Kalil ElMedkhar

Personal information
- Full name: Kalil ElMedkhar
- Date of birth: August 18, 1999 (age 26)
- Place of birth: Middletown, Delaware, United States
- Height: 6 ft 0 in (1.83 m)
- Position: Winger

Team information
- Current team: FC Tulsa
- Number: 10

Youth career
- 2013–2017: Philadelphia Union

College career
- Years: Team / Apps / (Gls)
- 2017–2019: Kentucky Wildcats / 66 / (20)

Senior career*
- Years: Team / Apps / (Gls)
- 2018–2019: Reading United / 17 / (4)
- 2021–2022: FC Dallas / 11 / (0)
- 2021–2022: → North Texas SC (loan) / 13 / (4)
- 2023–2024: Loudoun United / 50 / (14)
- 2025–: FC Tulsa / 26 / (6)

= Kalil ElMedkhar =

American soccer player (born 1999)

Kalil ElMedkhar (born August 18, 1999) is an American professional soccer player who plays for FC Tulsa in the USL Championship.

== Playing career ==

===Youth===
ElMedkhar joined the Philadelphia Union YSC Academy in 2013, where he played for five years.

===College and amateur===
ElMedkhar attended the University of Kentucky to play college soccer. In four seasons with the Wildcats, ElMedkhar made 66 appearances, scoring 20 goals and tallying 21 assists. Accolades earned during his time in college saw ElMedkhar named to United Soccer Coaches All-Southeast Region First Team and All-Conference USA First Team in 2018 and 2019, as well as to the C-USA Commissioner's Honor Roll and Fall SEC Academic Honor Roll in 2019. Prior to the start of his junior year season, ElMedkhar was also named C-USA Preseason Co-Offensive Player of the Year, to the MAC Hermann Trophy Watch List and the C-USA Preseason Team.
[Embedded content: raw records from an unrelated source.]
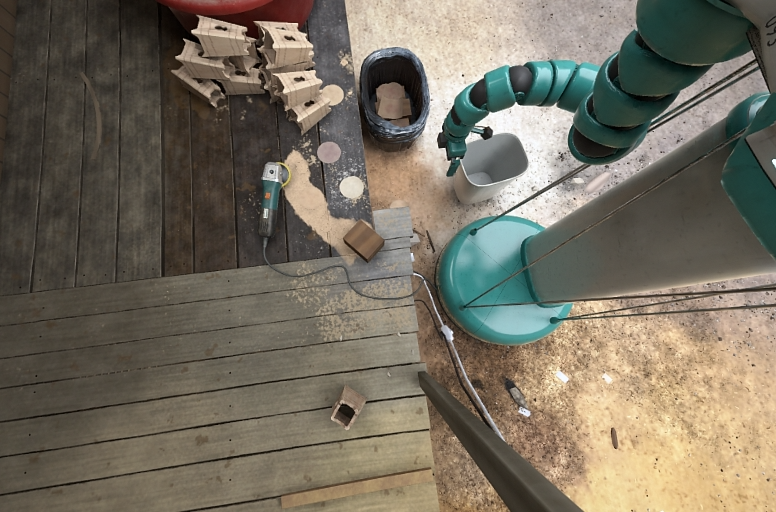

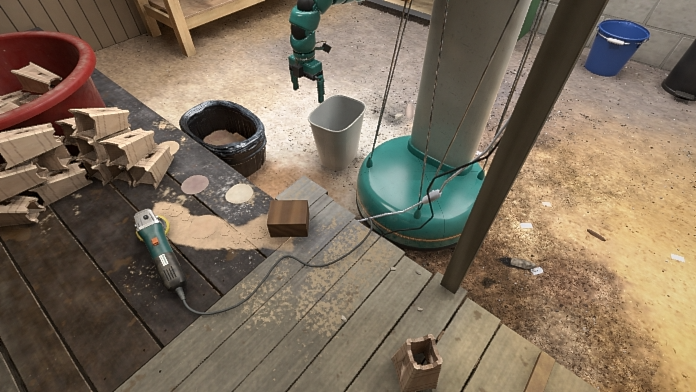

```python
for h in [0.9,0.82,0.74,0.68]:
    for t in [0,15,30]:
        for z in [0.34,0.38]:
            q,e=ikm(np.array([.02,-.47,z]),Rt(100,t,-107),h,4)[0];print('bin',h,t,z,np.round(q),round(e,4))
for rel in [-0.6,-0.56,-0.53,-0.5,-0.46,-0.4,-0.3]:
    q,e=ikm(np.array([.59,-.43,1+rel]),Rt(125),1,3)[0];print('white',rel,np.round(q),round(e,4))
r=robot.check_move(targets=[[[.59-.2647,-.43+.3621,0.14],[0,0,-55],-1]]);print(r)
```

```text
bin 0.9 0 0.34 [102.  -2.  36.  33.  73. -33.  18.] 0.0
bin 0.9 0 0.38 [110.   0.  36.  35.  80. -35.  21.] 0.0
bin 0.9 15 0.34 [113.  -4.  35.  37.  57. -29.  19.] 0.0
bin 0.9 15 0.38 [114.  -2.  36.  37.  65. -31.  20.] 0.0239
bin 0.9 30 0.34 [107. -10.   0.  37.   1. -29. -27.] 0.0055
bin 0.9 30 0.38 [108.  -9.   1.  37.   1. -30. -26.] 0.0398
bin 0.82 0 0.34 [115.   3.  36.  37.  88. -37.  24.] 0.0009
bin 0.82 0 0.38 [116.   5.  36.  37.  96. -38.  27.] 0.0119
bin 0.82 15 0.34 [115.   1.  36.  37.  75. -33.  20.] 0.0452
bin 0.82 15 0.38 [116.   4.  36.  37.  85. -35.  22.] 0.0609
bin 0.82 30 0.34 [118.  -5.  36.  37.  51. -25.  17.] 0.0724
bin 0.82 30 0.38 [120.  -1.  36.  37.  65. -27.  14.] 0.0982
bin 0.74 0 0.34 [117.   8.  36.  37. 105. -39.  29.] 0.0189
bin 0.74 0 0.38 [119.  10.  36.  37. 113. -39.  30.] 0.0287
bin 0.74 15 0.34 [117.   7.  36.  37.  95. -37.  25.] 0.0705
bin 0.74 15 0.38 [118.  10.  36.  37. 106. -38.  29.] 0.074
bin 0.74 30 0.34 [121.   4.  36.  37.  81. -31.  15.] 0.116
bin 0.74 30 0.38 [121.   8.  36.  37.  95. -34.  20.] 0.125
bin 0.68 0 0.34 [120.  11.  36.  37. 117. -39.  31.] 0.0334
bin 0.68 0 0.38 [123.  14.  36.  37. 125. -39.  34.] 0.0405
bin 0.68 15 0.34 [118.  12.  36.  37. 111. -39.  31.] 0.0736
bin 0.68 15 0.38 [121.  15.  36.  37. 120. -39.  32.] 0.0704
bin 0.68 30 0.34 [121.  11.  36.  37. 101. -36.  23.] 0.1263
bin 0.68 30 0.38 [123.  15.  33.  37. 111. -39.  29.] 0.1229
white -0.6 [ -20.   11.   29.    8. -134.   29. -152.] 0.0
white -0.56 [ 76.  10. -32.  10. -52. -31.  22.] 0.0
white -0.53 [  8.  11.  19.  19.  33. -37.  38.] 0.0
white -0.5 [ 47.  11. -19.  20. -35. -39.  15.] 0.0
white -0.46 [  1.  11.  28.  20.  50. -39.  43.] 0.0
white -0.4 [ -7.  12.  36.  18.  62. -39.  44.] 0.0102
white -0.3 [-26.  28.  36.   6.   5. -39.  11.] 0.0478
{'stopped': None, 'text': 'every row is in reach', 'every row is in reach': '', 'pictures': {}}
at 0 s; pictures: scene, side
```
ElMedkhar also appeared for USL League Two side Reading United AC in both 2018 and 2019, making 22 appearances and scoring 5 goals across the regular season and playoffs.

===Professional===
On January 14, 2021, ElMedkhar signed a two-year deal with MLS side FC Dallas after Dallas acquired his homegrown player rights from Philadelphia Union in exchange for $50,000 of General Allocation Money, with further Allocation Money dependence on ElMedkhar meeting certain performance metrics.

He made his professional debut on May 8, 2021, starting for Dallas's USL League One affiliate side North Texas SC against Chattanooga Red Wolves in a 1–0 loss.
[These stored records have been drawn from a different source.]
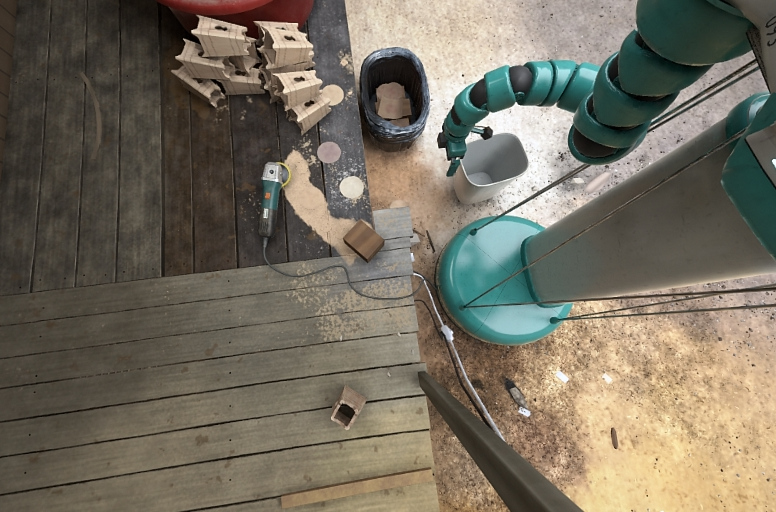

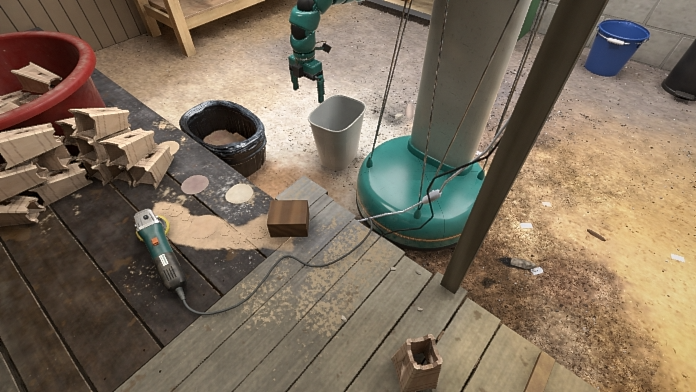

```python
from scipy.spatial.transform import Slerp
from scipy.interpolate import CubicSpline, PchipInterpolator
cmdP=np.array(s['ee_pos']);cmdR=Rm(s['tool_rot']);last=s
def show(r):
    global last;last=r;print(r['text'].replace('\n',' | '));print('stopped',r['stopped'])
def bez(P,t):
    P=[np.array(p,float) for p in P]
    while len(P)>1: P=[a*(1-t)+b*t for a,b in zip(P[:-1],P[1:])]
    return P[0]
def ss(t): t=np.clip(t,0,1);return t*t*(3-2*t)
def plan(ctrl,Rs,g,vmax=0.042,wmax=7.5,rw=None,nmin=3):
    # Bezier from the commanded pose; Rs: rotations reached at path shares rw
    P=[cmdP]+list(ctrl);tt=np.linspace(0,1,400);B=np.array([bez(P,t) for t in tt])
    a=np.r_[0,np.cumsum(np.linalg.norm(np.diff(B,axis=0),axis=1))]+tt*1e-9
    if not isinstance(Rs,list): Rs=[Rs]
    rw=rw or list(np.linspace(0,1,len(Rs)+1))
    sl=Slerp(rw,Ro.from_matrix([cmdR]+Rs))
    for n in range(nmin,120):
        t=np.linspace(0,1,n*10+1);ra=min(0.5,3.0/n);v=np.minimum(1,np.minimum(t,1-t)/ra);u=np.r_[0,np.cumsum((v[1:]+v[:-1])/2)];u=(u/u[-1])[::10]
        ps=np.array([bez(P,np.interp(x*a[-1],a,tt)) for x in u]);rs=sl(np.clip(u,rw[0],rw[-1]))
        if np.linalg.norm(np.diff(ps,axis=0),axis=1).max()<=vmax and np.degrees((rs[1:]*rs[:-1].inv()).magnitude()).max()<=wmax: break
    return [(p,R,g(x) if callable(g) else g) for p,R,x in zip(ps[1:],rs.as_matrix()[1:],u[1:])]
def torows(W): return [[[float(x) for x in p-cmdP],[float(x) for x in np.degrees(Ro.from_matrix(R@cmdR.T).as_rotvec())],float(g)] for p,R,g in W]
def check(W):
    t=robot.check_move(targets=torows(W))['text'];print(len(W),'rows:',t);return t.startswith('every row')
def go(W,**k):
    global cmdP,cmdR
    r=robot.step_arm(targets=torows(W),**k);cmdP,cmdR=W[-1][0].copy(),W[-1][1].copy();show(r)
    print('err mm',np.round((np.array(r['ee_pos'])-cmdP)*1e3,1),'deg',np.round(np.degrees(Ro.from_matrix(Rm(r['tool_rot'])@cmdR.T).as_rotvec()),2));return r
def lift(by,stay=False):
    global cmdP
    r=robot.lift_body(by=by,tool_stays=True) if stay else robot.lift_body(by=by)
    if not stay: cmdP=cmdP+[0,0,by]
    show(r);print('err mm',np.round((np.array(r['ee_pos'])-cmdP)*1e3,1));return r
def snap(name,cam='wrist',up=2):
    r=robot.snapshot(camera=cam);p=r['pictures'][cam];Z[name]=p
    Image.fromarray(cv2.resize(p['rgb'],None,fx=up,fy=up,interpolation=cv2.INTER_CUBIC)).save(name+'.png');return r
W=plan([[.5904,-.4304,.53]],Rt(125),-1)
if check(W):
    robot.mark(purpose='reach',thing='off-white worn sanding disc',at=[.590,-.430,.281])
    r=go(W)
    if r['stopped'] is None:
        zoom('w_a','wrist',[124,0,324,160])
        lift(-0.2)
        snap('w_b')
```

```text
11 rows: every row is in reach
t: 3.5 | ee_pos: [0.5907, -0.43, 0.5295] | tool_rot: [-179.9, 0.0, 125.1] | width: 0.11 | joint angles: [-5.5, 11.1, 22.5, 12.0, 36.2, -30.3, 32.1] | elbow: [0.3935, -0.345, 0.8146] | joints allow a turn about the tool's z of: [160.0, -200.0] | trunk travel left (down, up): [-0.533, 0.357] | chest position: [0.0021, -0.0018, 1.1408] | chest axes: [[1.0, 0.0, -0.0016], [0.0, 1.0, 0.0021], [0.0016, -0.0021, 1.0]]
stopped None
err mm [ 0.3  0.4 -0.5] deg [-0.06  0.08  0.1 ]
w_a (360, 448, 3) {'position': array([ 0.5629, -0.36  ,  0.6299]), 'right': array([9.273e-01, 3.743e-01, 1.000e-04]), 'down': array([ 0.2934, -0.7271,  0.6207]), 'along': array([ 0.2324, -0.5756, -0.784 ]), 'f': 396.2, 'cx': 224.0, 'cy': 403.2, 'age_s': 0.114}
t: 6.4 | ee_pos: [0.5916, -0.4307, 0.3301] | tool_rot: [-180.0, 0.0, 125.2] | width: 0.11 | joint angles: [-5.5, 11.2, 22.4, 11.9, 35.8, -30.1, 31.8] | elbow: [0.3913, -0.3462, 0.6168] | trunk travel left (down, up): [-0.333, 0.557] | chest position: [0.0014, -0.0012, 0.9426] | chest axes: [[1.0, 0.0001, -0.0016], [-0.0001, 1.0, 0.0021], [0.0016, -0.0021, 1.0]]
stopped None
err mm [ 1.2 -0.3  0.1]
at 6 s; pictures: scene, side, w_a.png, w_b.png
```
Following the 2022 season, ElMedkhar's contract option was declined by Dallas.

On January 12, 2023, ElMedkhar signed with D.C. United affiliate club Loudoun United.

ElMedkhar joined FC Tulsa on November 18, 2024, as their first acquisition of the offseason.

==Personal==
ElMedkhar was born in Delaware in the United States, but also holds Syrian citizenship as his father emigrated from Syria to study medicine at the University of Delaware. His mother died due to cancer in June 2023.